Assume you develop a program that you were going to release to public. You develop it with aim to release it later under GPL license. Thus you add all those "NO WARRANTY" marks, and include a copyright and license notice to each file.

However, something happens that prevents you from releasing the project, so it just sleeps on your hard drive unmaintained and never sees the light.

GPL contains many clauses that govern propagation of software and creation of derived work. But I'm sure it imposes some implications on the work licensed.

In other words, does the software described above comply to GPL terms?

+7  A: 

GPL requires that:

  1. Anyone you distribute it to has the right to redistribute it under the GPL, and
  2. Anyone you distribute it to has the right to a copy of the source code.
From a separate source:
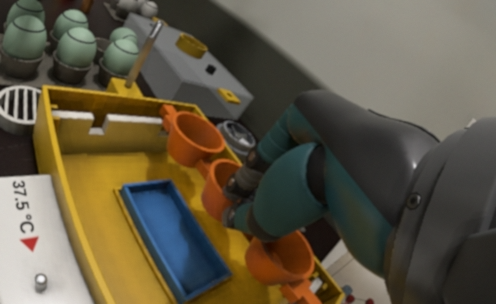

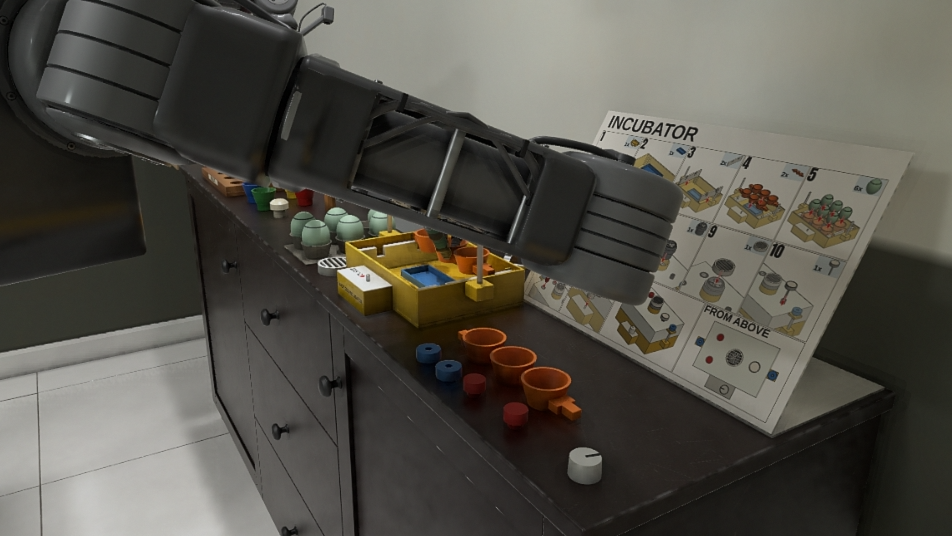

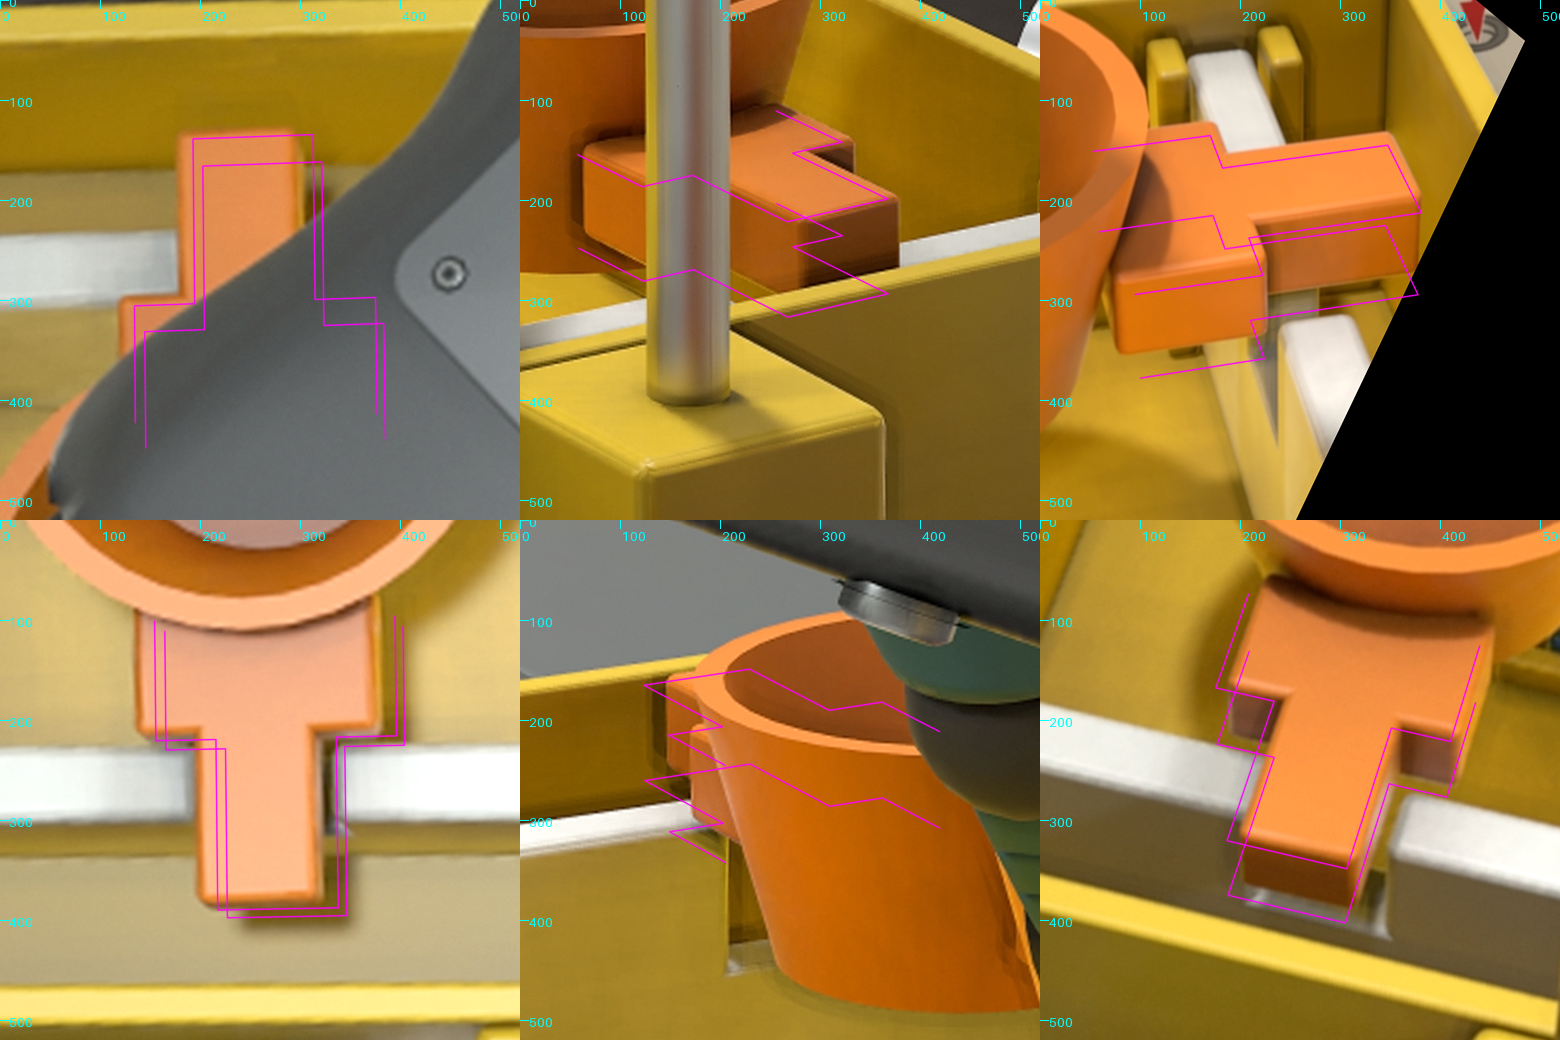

If you don't distribute it to anyone, you're still good under the GPL.

Anon.
+1  A: 

If your work has all the steps for GPL compliance, and the final thing to do is actually publish it (which you never do) is the only issue at hand; you are most definitely GPL compliant.

If you were compliant to being with, and your code is never released to see the light of day, why would you not be compliant? GPL does not force you to publish your work if you choose to keep it on that lonely hard drive.

Urda
+2  A: 

IANAL, but here is my understanding: If you wrote the entire piece of software (or you have permission from the copyright owners), you can do whatever you want with the software. If you aren't linking with any GPL software, then you can still license it under a GPL-incompatible license, even if you already distributed it, since you own the copyright.

For example, I could write a program and distribute it under the GPL. If you downloaded a copy, you would have to comply with the terms of the GPL. But I could still distribute it to someone else under a non-GPL license.

That is how software like MySQL can be distributed under the GPL but also sold (and one of the main reasons that Oracle's acquisition of Sun was held up by the EU).

See also: Multi-licensing on Wikipedia.

Adam Batkin
Even things like jQuery are dual licensed. They provide your choice of MIT or GPL licensing. Almost everyone picks the "good" one, MIT though... Sometimes I wonder what the point in even allowing this sort of dual licensing is.
Earlz
If the choice is between a MIT/X11-style license and GPL, I can't say I can see any sense in it. If the choice is between a commercial license and GPL, there's at least something to it.